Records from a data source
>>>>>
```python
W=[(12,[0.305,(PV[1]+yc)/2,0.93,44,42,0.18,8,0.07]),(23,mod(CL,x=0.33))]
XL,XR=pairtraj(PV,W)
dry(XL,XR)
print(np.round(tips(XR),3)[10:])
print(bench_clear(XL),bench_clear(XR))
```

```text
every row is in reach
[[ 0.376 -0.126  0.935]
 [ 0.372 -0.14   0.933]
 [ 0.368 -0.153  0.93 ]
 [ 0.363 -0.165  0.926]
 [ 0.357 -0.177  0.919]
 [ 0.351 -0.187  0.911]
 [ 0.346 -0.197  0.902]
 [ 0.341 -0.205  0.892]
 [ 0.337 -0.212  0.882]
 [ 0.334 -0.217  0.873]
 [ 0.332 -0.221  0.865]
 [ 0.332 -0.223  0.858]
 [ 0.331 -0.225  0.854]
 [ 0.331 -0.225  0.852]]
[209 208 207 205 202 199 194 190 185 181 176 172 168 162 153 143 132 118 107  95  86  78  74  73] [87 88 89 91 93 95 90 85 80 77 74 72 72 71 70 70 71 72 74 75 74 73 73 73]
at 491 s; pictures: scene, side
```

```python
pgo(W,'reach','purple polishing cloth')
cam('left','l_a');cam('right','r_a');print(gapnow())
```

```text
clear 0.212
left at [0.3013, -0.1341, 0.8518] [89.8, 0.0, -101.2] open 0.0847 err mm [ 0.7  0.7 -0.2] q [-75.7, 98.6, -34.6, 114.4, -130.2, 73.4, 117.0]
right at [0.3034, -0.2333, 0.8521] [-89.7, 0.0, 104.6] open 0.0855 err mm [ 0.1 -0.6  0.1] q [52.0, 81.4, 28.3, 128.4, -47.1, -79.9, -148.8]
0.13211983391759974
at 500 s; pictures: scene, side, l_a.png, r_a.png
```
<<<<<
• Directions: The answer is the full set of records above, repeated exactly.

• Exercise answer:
```python
W=[(12,[0.305,(PV[1]+yc)/2,0.93,44,42,0.18,8,0.07]),(23,mod(CL,x=0.33))]
XL,XR=pairtraj(PV,W)
dry(XL,XR)
print(np.round(tips(XR),3)[10:])
print(bench_clear(XL),bench_clear(XR))
```

```text
every row is in reach
[[ 0.376 -0.126  0.935]
 [ 0.372 -0.14   0.933]
 [ 0.368 -0.153  0.93 ]
 [ 0.363 -0.165  0.926]
 [ 0.357 -0.177  0.919]
 [ 0.351 -0.187  0.911]
 [ 0.346 -0.197  0.902]
 [ 0.341 -0.205  0.892]
 [ 0.337 -0.212  0.882]
 [ 0.334 -0.217  0.873]
 [ 0.332 -0.221  0.865]
 [ 0.332 -0.223  0.858]
 [ 0.331 -0.225  0.854]
 [ 0.331 -0.225  0.852]]
[209 208 207 205 202 199 194 190 185 181 176 172 168 162 153 143 132 118 107  95  86  78  74  73] [87 88 89 91 93 95 90 85 80 77 74 72 72 71 70 70 71 72 74 75 74 73 73 73]
at 491 s; pictures: scene, side
```

```python
pgo(W,'reach','purple polishing cloth')
cam('left','l_a');cam('right','r_a');print(gapnow())
```

```text
clear 0.212
left at [0.3013, -0.1341, 0.8518] [89.8, 0.0, -101.2] open 0.0847 err mm [ 0.7  0.7 -0.2] q [-75.7, 98.6, -34.6, 114.4, -130.2, 73.4, 117.0]
right at [0.3034, -0.2333, 0.8521] [-89.7, 0.0, 104.6] open 0.0855 err mm [ 0.1 -0.6  0.1] q [52.0, 81.4, 28.3, 128.4, -47.1, -79.9, -148.8]
0.13211983391759974
at 500 s; pictures: scene, side, l_a.png, r_a.png
```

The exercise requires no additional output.